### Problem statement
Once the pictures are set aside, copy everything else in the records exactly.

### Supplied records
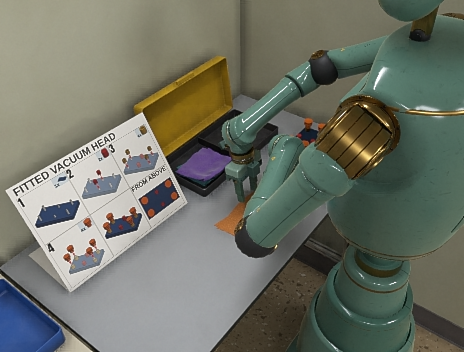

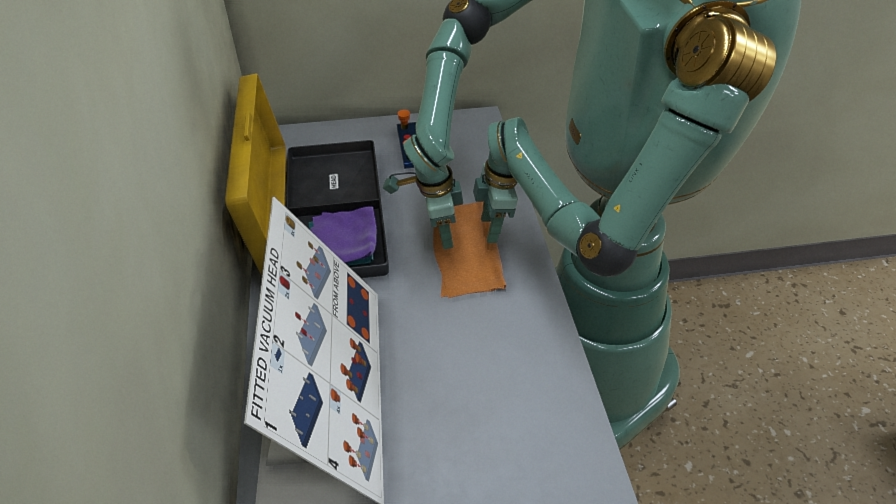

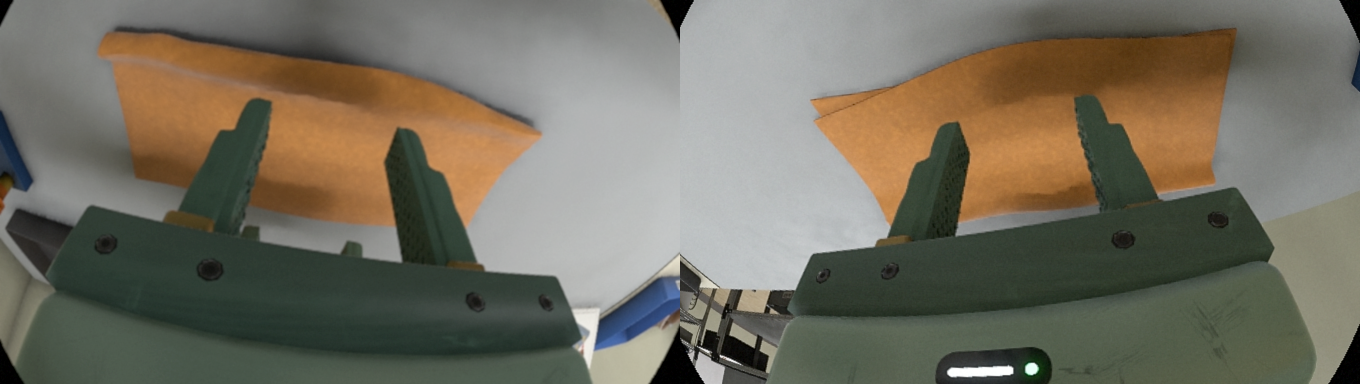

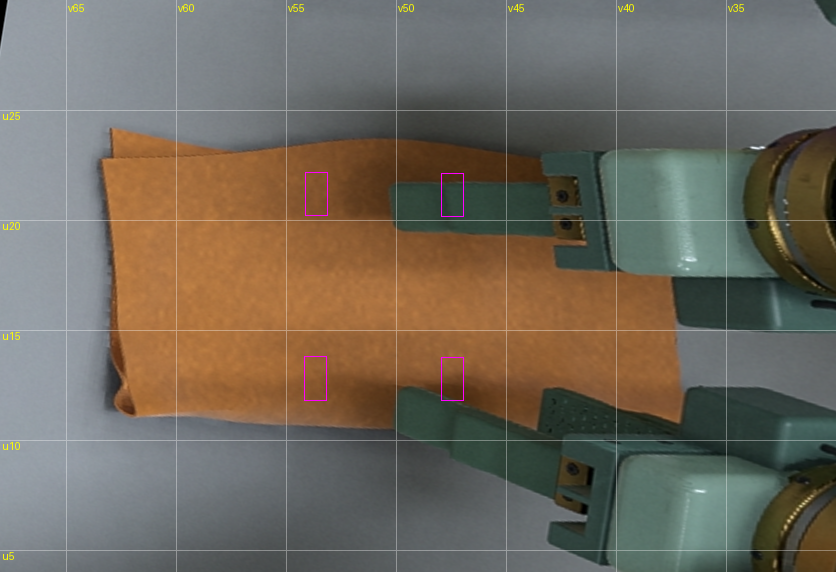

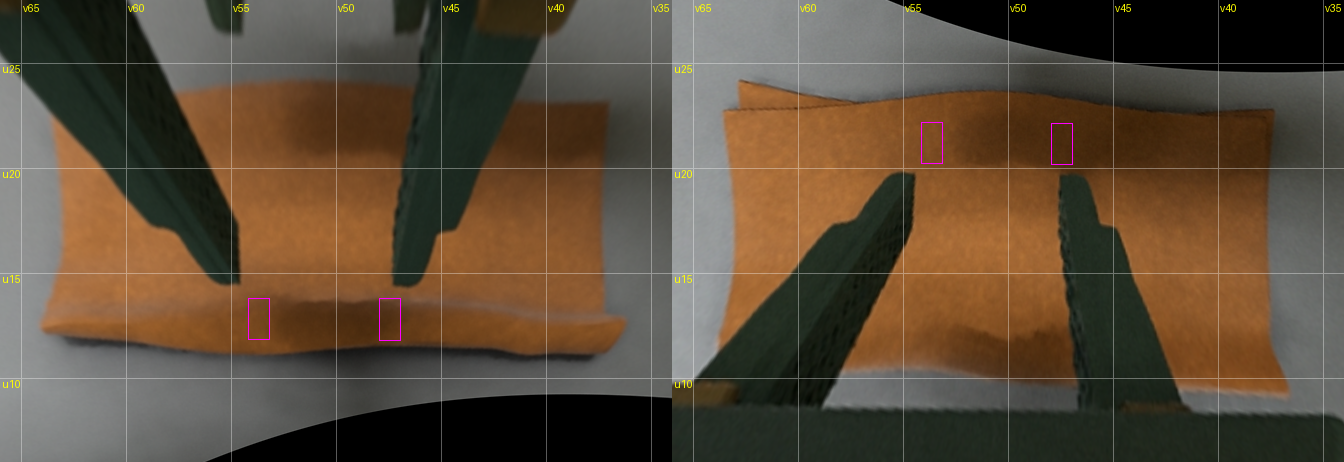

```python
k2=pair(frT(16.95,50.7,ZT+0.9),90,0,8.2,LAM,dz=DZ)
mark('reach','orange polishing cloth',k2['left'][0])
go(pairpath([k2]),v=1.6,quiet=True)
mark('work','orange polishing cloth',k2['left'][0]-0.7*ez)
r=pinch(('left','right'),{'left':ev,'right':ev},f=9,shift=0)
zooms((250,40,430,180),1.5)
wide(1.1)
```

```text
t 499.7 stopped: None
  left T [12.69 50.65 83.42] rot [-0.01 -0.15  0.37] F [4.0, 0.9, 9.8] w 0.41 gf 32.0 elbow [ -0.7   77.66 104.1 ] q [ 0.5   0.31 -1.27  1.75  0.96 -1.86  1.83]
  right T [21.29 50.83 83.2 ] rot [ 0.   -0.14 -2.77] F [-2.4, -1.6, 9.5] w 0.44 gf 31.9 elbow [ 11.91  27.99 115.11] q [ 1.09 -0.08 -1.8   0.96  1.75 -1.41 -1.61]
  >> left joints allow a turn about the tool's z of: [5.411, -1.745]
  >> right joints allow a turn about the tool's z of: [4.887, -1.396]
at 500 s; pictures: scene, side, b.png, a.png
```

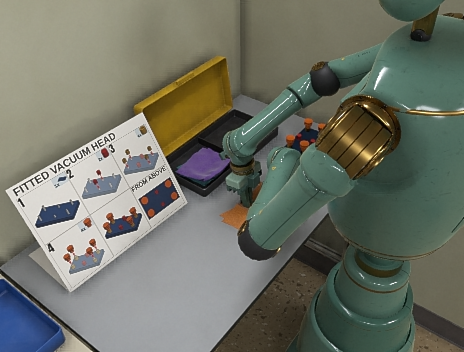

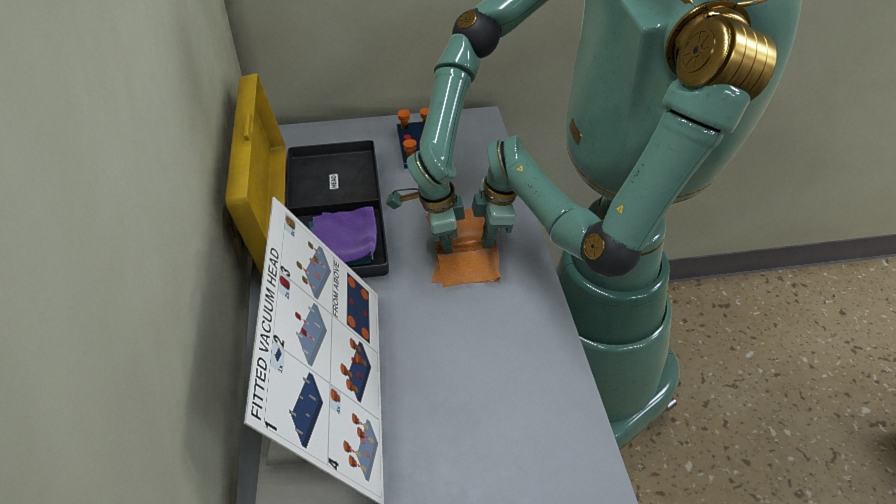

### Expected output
```python
k2=pair(frT(16.95,50.7,ZT+0.9),90,0,8.2,LAM,dz=DZ)
mark('reach','orange polishing cloth',k2['left'][0])
go(pairpath([k2]),v=1.6,quiet=True)
mark('work','orange polishing cloth',k2['left'][0]-0.7*ez)
r=pinch(('left','right'),{'left':ev,'right':ev},f=9,shift=0)
zooms((250,40,430,180),1.5)
wide(1.1)
```

```text
t 499.7 stopped: None
  left T [12.69 50.65 83.42] rot [-0.01 -0.15  0.37] F [4.0, 0.9, 9.8] w 0.41 gf 32.0 elbow [ -0.7   77.66 104.1 ] q [ 0.5   0.31 -1.27  1.75  0.96 -1.86  1.83]
  right T [21.29 50.83 83.2 ] rot [ 0.   -0.14 -2.77] F [-2.4, -1.6, 9.5] w 0.44 gf 31.9 elbow [ 11.91  27.99 115.11] q [ 1.09 -0.08 -1.8   0.96  1.75 -1.41 -1.61]
  >> left joints allow a turn about the tool's z of: [5.411, -1.745]
  >> right joints allow a turn about the tool's z of: [4.887, -1.396]
at 500 s; pictures: scene, side, b.png, a.png
```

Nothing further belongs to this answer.